Friday, June 6

Auto stocks in India rose sharply on June 6, 2025, after the Reserve Bank of India’s unexpected 50 basis points repo rate cut. Ashok Leyland, Hero MotoCorp, and Samvardhana Motherson were among the key gainers, supported by expectations of stronger demand from lower lending rates.


Shares of leading Indian auto companies saw a sharp rise on June 6 after the Reserve Bank of India (RBI) surprised the market with a 50 basis point cut in the repo rate during its monetary policy announcement.

Among the key gainers were Ashok Leyland, a commercial vehicle manufacturer based in Chennai, Hero MotoCorp Ltd, India’s largest two-wheeler company, and Samvardhana Motherson International Ltd, a global auto components supplier headquartered in Noida, Uttar Pradesh.

The unexpected move by the Reserve Bank of India (RBI) also included a 100 basis points cut in the Cash Reserve Ratio (CRR), which is likely to inject more liquidity into the banking system.

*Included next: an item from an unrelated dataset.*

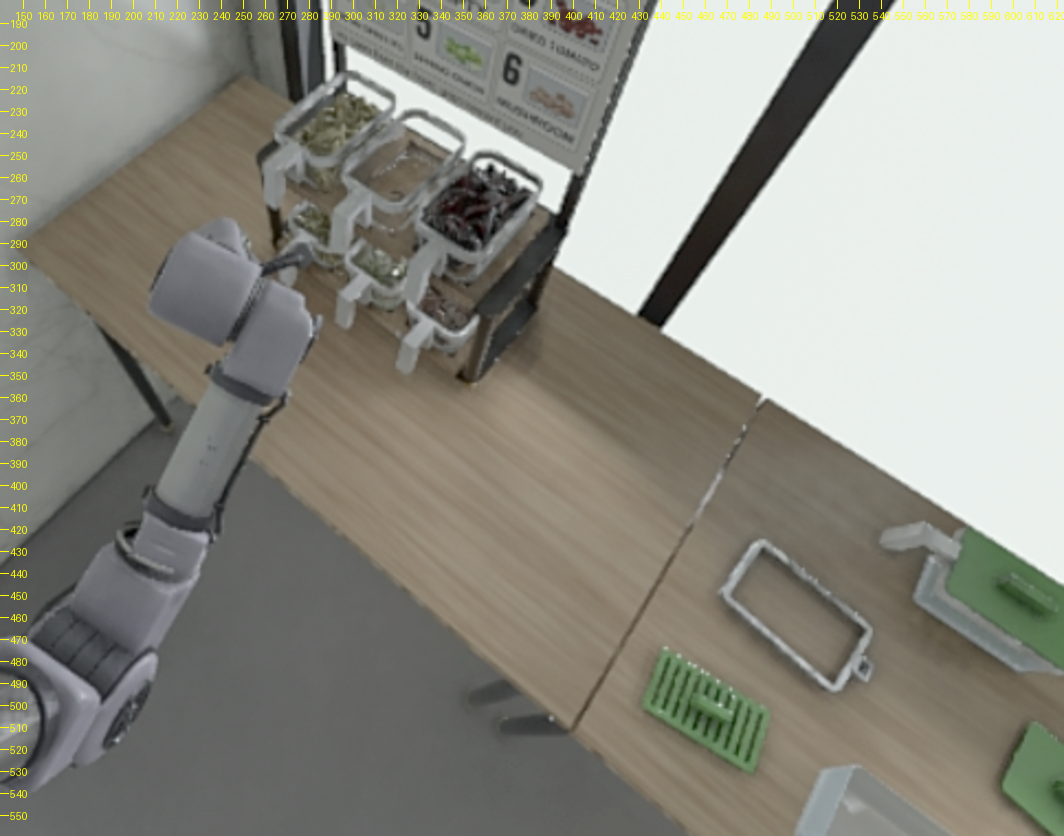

The resulting drop in lending rates is expected to boost consumer demand for passenger vehicles, two-wheelers, and tractors — all rate-sensitive categories.

The Nifty Auto index reflected the optimism by rising around 1.6% in early trade. Ashok Leyland shares climbed nearly 4%, while Hero MotoCorp and Maruti Suzuki India Ltd gained between 2% and 3%. Balkrishna Industries Ltd, Bajaj Auto Ltd, TVS Motor Company, Eicher Motors Ltd, and Bharat Forge Ltd also registered solid gains of 1% or more.

The central bank’s measures are being seen as a positive trigger for the auto industry, which had been experiencing moderate demand and cautious lending trends over the past quarters.